All Solid-State Lithium Cells Employing Hybrid Solid Electrolytes Containing Li+-Conducting Inorganic Electrolyte

Abstract

Lithium-ion batteries have rapidly become the dominant power sources for portable electronic devices, electric vehicles and energy storage systems, due to their high energy density and long cycle life.1 However, safety issues still prevent full utilization of these batteries owing to the use of flammable liquid electrolytes, and thus safety problems have become a significant concern especially in large capacity applications such as electric vehicles and energy storage systems. In this respect, the development of all solid-state lithium batteries with non-flammable solid electrolytes may provide a fundamental solution to the safety issue of lithium batteries.2 As solid electrolytes, inorganic electrolytes have been actively studied for solid-state lithium battery applications. They usually exhibit relatively high ionic conductivity, wide electrochemical stability window and good chemical stability in contact with lithium metal. However, their hard and brittle mechanical properties do not allow easy construction of large-scale lithium batteries. In addition, lack of flexibility results in high interfacial resistance and poor interfacial contacts with electrode materials.
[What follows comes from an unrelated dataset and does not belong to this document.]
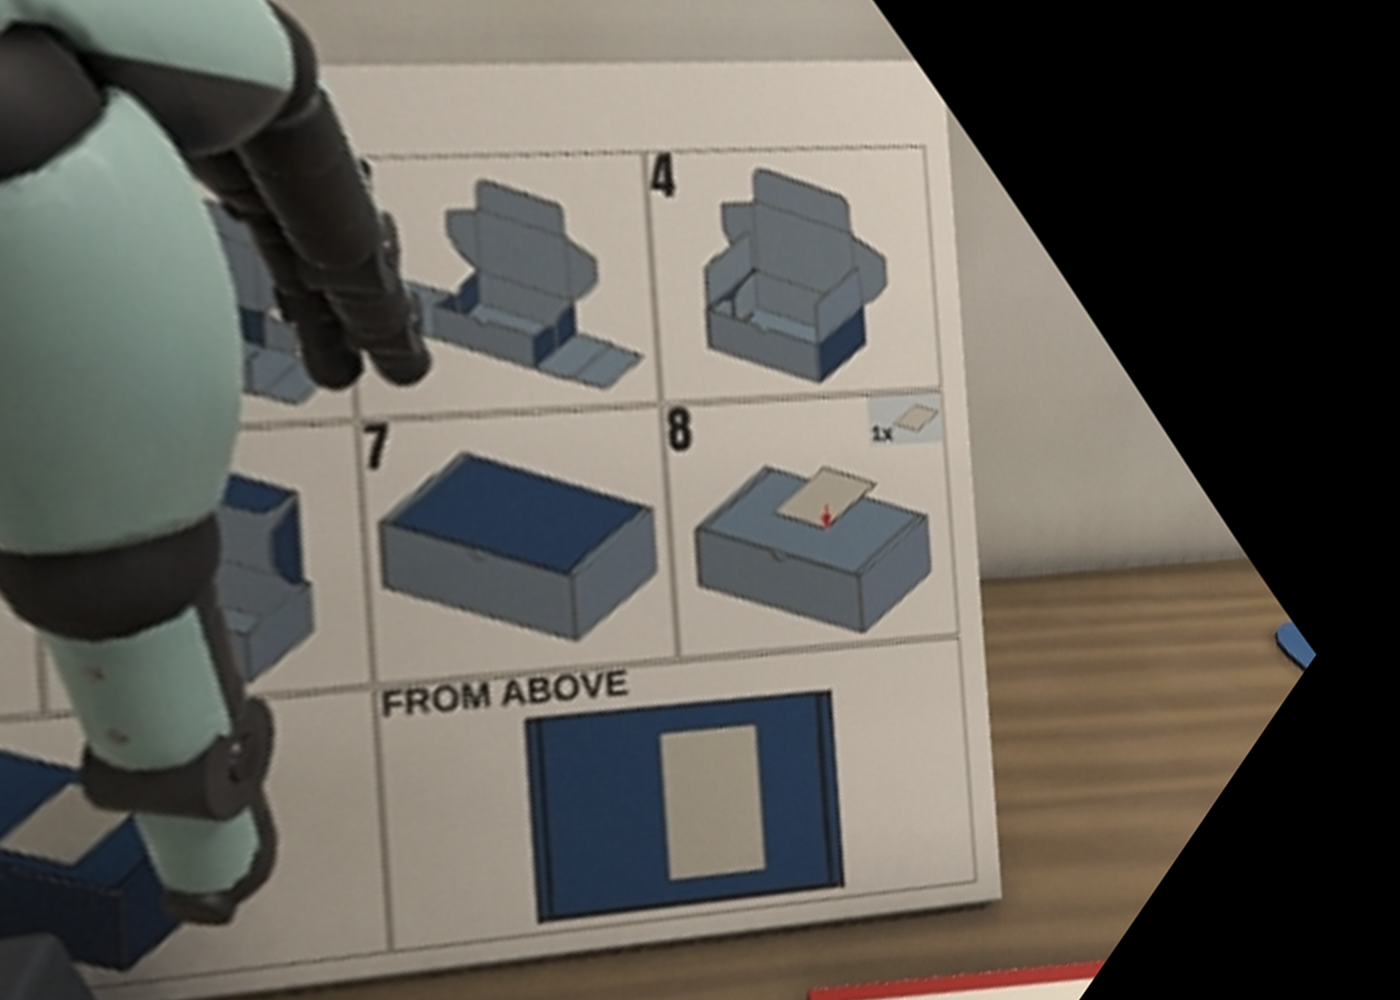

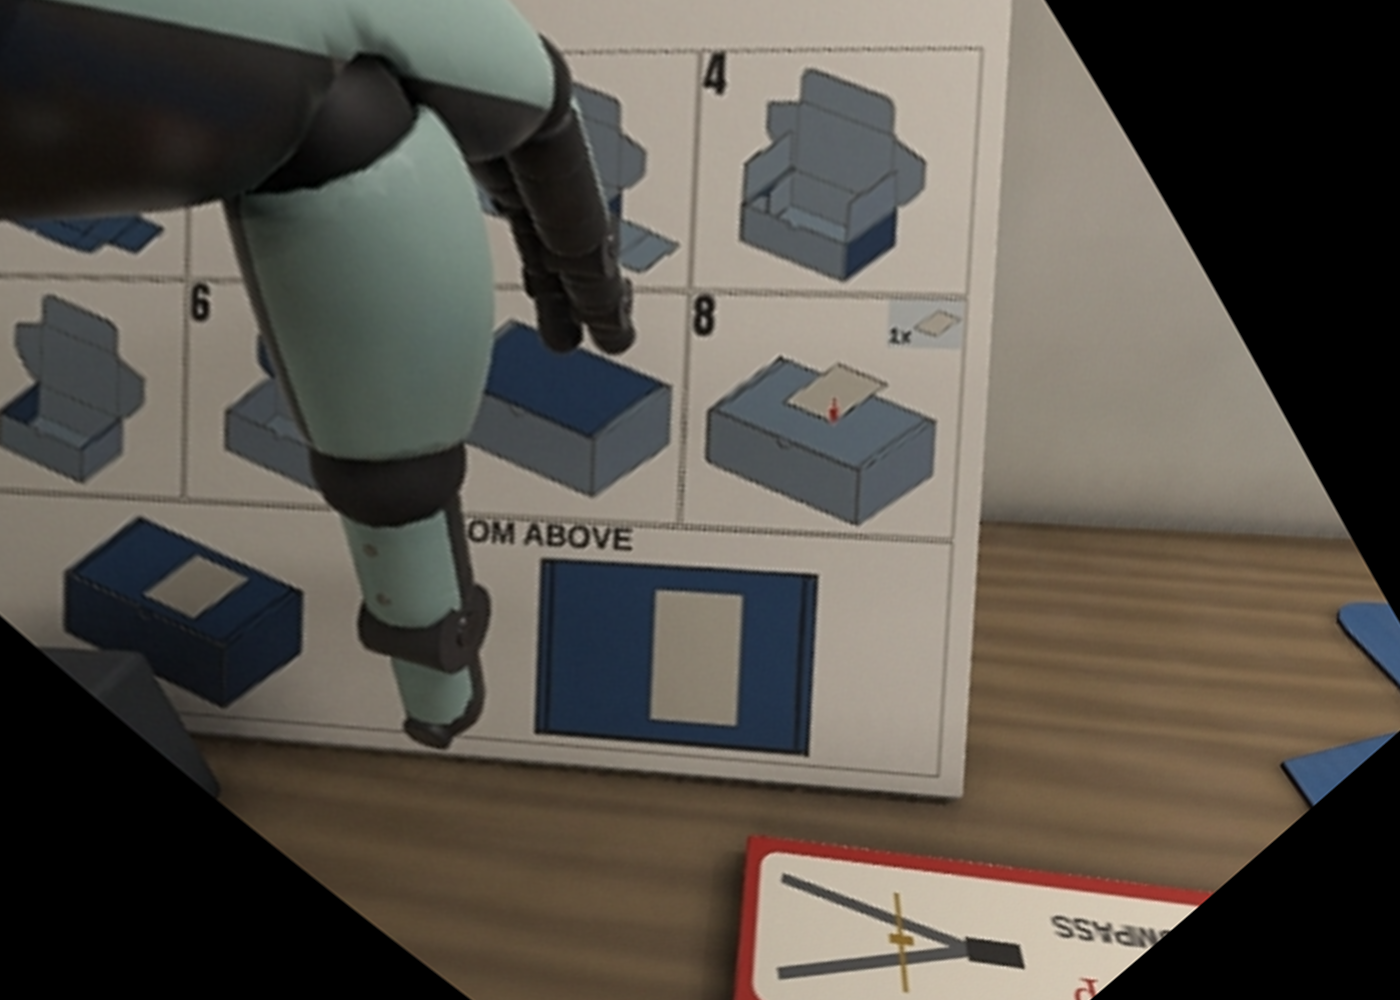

Therefore, developing the flexible hybrid solid electrolyte with high ionic conductivity is an attractive and urgent work for all solid-state lithium batteries. In this study, the hybrid solid electrolytes composed of Li+-ion conducting inorganic electrolyte and polymer electrolyte were prepared in the form of flexible thin film, and their electrochemical properties were investigated. The hybrid solid electrolytes were applied to the all solid-state Li/LiNi0.6Co0.2Mn0.2O2cells, and their electrochemical performance was evaluated.